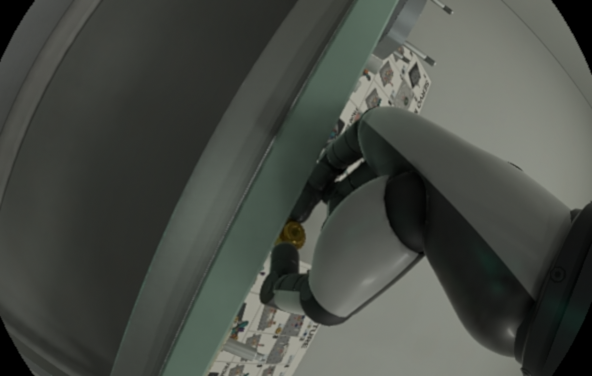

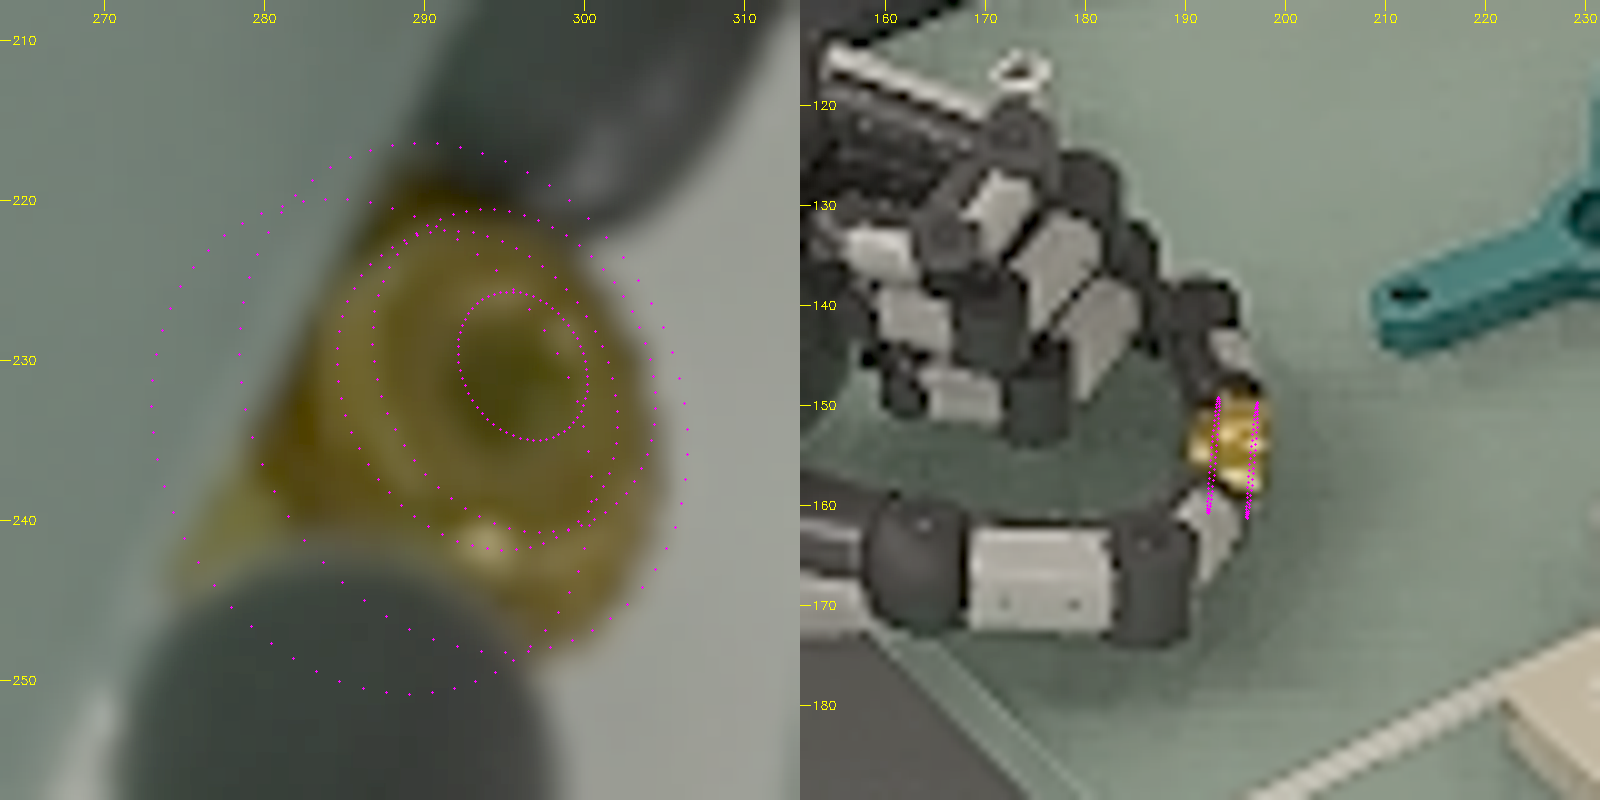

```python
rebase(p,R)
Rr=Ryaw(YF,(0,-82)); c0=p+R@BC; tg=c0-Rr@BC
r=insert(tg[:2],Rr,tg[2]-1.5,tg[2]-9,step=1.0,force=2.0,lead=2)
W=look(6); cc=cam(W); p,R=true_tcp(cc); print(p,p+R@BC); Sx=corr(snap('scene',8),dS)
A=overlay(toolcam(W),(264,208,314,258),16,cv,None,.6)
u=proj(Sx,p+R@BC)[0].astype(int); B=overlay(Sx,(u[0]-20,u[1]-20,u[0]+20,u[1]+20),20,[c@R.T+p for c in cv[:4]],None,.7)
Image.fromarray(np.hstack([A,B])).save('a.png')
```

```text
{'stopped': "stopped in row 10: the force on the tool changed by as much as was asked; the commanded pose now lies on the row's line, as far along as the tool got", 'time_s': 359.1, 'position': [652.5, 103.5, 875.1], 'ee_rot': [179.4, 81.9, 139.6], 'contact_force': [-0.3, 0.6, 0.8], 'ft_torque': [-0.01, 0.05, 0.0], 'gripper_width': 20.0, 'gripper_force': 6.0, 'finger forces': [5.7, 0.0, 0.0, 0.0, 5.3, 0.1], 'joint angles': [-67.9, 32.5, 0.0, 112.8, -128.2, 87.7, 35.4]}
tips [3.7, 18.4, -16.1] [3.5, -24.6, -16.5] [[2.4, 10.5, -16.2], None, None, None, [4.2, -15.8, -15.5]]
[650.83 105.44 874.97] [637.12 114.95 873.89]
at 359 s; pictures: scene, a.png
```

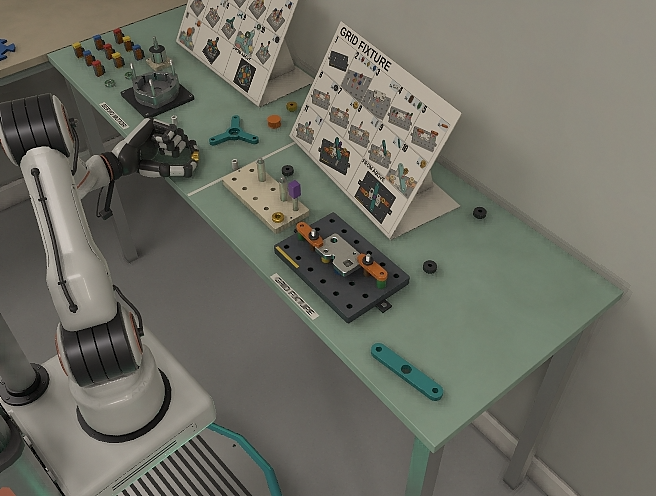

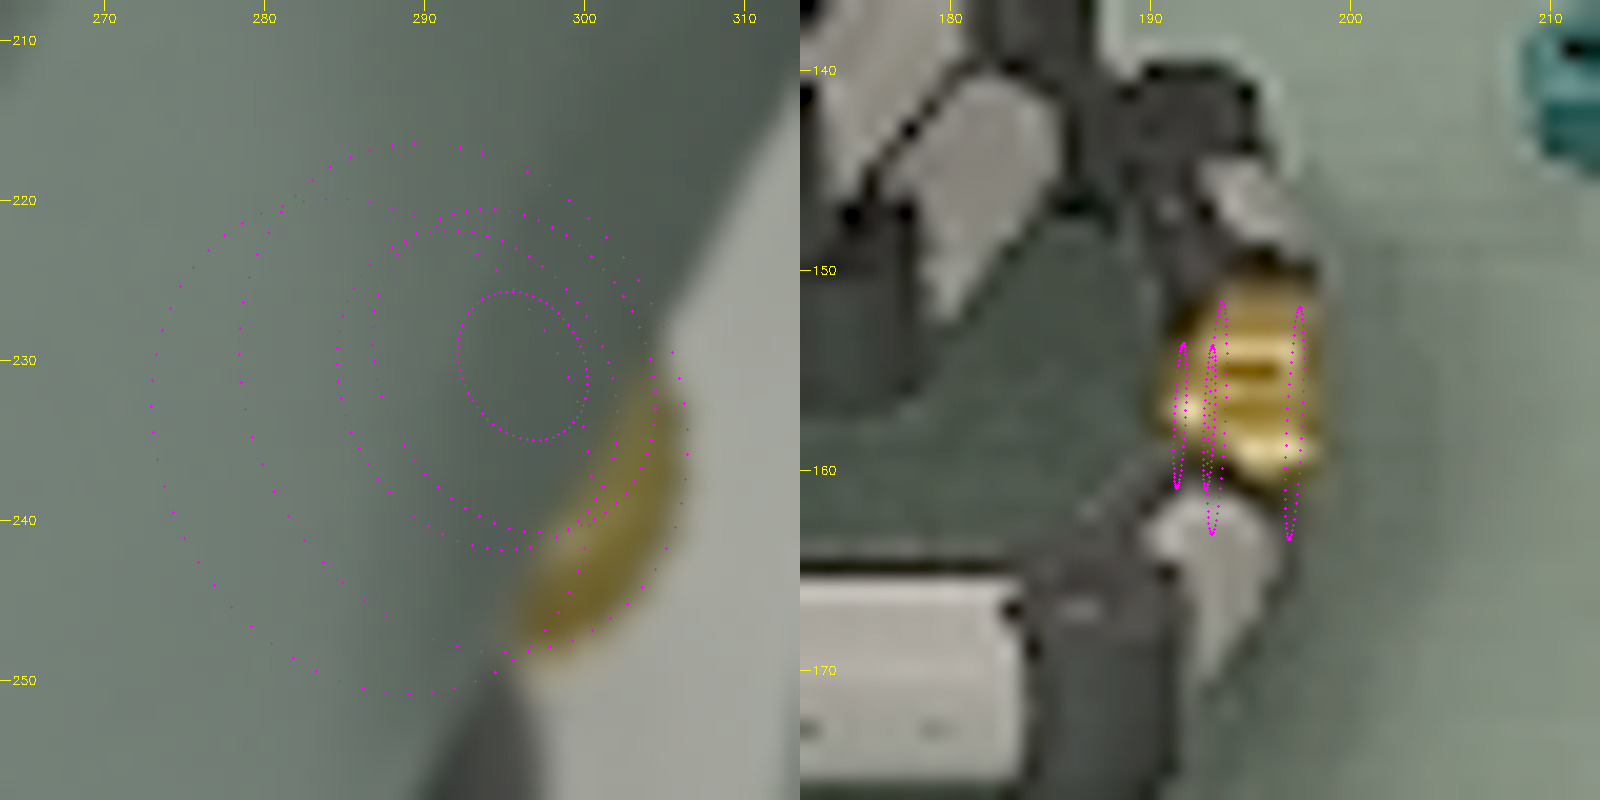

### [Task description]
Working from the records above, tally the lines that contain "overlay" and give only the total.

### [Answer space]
2